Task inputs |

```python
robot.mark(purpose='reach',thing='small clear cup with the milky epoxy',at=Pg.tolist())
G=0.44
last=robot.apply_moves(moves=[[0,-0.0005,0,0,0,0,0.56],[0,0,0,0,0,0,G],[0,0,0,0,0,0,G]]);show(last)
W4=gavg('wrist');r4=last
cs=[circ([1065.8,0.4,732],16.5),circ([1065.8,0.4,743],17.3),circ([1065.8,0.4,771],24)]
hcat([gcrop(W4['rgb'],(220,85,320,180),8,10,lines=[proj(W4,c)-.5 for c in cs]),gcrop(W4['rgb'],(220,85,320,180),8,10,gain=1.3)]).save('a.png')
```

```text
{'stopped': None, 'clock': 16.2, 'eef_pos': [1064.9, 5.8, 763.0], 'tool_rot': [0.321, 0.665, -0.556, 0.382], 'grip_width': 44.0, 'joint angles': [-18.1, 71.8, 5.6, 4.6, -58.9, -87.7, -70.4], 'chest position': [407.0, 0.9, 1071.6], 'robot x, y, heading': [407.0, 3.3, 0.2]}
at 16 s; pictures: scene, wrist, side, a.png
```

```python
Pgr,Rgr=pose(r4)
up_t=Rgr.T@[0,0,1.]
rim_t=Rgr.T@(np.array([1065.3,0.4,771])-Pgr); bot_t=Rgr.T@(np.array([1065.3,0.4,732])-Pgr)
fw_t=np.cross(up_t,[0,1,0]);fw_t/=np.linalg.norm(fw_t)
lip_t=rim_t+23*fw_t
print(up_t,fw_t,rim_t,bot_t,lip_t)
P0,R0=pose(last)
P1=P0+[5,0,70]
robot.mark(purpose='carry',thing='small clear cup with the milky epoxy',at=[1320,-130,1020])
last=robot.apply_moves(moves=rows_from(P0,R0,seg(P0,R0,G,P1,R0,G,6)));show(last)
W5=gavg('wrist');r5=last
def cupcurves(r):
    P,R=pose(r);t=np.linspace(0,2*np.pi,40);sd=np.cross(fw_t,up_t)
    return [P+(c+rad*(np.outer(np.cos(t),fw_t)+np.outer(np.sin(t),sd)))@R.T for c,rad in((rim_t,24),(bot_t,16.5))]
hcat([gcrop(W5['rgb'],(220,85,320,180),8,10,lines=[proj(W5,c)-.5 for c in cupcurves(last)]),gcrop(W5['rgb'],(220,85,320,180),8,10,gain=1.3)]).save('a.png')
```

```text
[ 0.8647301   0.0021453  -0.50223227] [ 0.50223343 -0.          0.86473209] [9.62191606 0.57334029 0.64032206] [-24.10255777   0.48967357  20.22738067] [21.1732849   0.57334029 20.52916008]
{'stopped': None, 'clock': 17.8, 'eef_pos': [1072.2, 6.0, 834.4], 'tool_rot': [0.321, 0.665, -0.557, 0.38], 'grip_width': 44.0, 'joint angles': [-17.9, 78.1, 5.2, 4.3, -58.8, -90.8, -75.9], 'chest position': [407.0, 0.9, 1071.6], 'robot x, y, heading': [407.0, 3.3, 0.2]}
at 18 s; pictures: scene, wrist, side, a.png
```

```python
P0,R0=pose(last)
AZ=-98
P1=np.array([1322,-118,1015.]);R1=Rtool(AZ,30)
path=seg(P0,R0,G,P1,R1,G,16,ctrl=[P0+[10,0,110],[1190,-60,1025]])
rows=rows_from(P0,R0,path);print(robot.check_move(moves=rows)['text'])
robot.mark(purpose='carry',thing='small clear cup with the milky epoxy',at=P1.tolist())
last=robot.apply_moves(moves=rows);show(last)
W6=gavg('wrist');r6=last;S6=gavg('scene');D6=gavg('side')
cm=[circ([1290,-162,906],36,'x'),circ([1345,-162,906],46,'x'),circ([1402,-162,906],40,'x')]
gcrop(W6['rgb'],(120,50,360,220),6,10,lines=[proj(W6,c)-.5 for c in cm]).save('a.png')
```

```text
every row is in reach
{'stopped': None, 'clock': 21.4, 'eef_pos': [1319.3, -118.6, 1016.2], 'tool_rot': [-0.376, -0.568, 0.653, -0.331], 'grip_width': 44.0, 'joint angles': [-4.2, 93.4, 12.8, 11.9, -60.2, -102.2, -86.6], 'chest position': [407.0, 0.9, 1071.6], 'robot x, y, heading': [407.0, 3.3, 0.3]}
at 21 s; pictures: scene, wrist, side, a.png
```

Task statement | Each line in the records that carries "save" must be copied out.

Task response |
hcat([gcrop(W4['rgb'],(220,85,320,180),8,10,lines=[proj(W4,c)-.5 for c in cs]),gcrop(W4['rgb'],(220,85,320,180),8,10,gain=1.3)]).save('a.png')
hcat([gcrop(W5['rgb'],(220,85,320,180),8,10,lines=[proj(W5,c)-.5 for c in cupcurves(last)]),gcrop(W5['rgb'],(220,85,320,180),8,10,gain=1.3)]).save('a.png')
gcrop(W6['rgb'],(120,50,360,220),6,10,lines=[proj(W6,c)-.5 for c in cm]).save('a.png')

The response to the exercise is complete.